Hall's 1892 translation Beowulf: An Anglo-Saxon Epic Poem (D. C. Heath) closely followed the Heyne-Socin edition of the Old English text, employing alliterative verse and archaic diction—including the pronouns "thee" and "thou"—to approximate the half-line rhythmic structure of the original. Hall described his aim as reproducing "approximately, in modern measures, the venerable epic." The translation was noted in Chauncey Brewster Tinker's The Translations of Beowulf: A Critical Bibliography (1903), which described it as faithful in style yet not strictly literal, with a deliberate archaic tone:
Grendel reaches Heorot: Beowulf 710–714
| Old English verse | Hall's verse |
|
Ðá cóm of móre under misthleoþum Grendel gongan· godes yrre bær· mynte se mánscaða manna cynnes sumne besyrwan in sele þám héan·
 |
’Neath the cloudy cliffs came from the moor then Grendel going, God’s anger bare he. The monster intended some one of earthmen In the hall-building grand to entrap and make way with;
 |
As the product of an American academic and presented as a Johns Hopkins doctoral dissertation, it contributed to the growing engagement with Anglo-Saxon literature in United States higher education.
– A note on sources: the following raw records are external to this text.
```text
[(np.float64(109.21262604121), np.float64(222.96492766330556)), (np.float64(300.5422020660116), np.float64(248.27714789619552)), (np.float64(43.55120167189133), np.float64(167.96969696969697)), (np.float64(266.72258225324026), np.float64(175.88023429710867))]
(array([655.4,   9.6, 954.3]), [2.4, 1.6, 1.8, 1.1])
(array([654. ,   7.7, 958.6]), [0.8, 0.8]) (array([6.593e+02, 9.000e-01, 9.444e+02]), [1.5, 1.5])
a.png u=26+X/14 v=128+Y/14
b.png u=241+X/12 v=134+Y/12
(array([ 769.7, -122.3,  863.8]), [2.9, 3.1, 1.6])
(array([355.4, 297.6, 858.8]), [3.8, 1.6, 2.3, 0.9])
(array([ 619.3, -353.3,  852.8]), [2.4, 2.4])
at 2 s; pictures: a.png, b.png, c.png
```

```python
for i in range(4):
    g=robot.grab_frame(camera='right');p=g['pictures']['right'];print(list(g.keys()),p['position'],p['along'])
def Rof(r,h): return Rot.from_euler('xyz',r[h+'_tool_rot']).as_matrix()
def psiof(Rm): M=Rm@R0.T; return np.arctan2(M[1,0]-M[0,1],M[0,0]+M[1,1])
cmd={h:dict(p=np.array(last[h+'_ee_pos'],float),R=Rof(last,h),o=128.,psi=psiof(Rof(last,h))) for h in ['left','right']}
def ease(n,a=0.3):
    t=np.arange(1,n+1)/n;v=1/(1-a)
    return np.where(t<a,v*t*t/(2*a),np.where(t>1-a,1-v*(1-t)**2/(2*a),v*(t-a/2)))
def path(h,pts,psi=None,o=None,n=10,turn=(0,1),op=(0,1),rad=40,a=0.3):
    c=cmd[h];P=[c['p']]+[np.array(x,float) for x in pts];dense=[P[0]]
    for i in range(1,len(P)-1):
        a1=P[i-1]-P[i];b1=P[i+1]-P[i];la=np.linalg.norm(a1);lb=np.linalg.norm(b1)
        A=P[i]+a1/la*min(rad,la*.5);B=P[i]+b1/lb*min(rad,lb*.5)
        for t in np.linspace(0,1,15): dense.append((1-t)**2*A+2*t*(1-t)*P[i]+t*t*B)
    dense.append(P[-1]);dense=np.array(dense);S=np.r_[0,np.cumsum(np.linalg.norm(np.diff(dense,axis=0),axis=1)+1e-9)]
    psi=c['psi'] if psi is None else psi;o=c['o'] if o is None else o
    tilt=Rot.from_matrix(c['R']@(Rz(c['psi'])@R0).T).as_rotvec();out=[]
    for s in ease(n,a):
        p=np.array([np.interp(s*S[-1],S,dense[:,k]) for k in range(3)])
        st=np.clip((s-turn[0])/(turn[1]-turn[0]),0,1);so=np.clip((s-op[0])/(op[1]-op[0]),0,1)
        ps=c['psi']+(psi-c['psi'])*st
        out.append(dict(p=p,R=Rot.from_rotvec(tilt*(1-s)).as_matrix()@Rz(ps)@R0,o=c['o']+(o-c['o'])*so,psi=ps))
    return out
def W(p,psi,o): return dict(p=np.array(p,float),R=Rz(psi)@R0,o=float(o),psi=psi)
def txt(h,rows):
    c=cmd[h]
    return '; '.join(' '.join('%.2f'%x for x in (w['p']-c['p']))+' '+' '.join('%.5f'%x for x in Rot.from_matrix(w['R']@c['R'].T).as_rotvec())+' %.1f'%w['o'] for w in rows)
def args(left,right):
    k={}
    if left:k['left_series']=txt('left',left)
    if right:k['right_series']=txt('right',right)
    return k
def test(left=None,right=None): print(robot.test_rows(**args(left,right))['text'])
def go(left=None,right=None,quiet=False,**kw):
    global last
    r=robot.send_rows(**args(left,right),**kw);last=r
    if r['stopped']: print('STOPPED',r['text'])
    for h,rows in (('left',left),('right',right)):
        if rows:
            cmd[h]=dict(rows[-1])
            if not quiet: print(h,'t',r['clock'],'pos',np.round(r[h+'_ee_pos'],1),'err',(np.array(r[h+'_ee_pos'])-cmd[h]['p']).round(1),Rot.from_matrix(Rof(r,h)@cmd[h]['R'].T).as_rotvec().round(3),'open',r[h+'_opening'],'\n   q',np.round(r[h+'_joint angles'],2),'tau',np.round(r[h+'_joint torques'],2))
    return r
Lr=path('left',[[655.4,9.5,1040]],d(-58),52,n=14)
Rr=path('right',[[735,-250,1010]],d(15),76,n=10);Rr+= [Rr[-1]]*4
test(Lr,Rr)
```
Hall also co-authored an Anglo-Saxon grammar and contributed original poetry written in the style of Old English verse.

=== Virginia History and Civic Life ===
Hall's contributions to Virginia history and civic life are less well remembered but formed a meaningful part of his public identity during his lifetime. His advocacy for Jamestown as a site of democratic origins—comparing the Great Charter of 1618 and the 1619 assembly to Magna Carta—aligned him with a tradition of Virginia historical romanticism that was intellectually fashionable in the late nineteenth and early twentieth centuries, and his participation in preservation-oriented circles placed him among contemporaries who were reshaping how Americans thought about their colonial past.

==Personal life==
In 1889, Hall married Margaret Fenwick Farland, of Tappahannock, Virginia. They had four children: three sons—Channing Moore, John Lesslie Jr., and Joseph Farland—and one daughter, Sarah Moore. Hall and his wife "steadily drilled their sons and daughter, enabling them all to skip grades and enter William and Mary at age 14."

His son John Lesslie Hall Jr. became a Vice Admiral in the United States Navy and served with distinction in World War II. His son Channing Moore Hall pursued law at the University of Virginia and served as a Williamsburg attorney and mayor. Joseph Farland Hall studied law at Washington and Lee University and the University of Michigan. The Hall family's multigenerational association with William & Mary and Williamsburg—stretching from Hall's 1888 arrival through the civic careers of his grandchildren and great-grandchildren—represents an unusual instance of an academic family becoming durably woven into a community's institutional fabric. His son John L. Hall Jr. rose to the rank of Vice Admiral in the United States Navy, In 2010, Hall's great-grandsons Channing Moore Hall III and John Lesslie Hall III received William & Mary's Prentis Award for civic service to the Williamsburg community.

== Death and legacy ==
Hall died on February 23, 1928, at his home in Williamsburg, Virginia. He was buried in Hollywood Cemetery in Richmond.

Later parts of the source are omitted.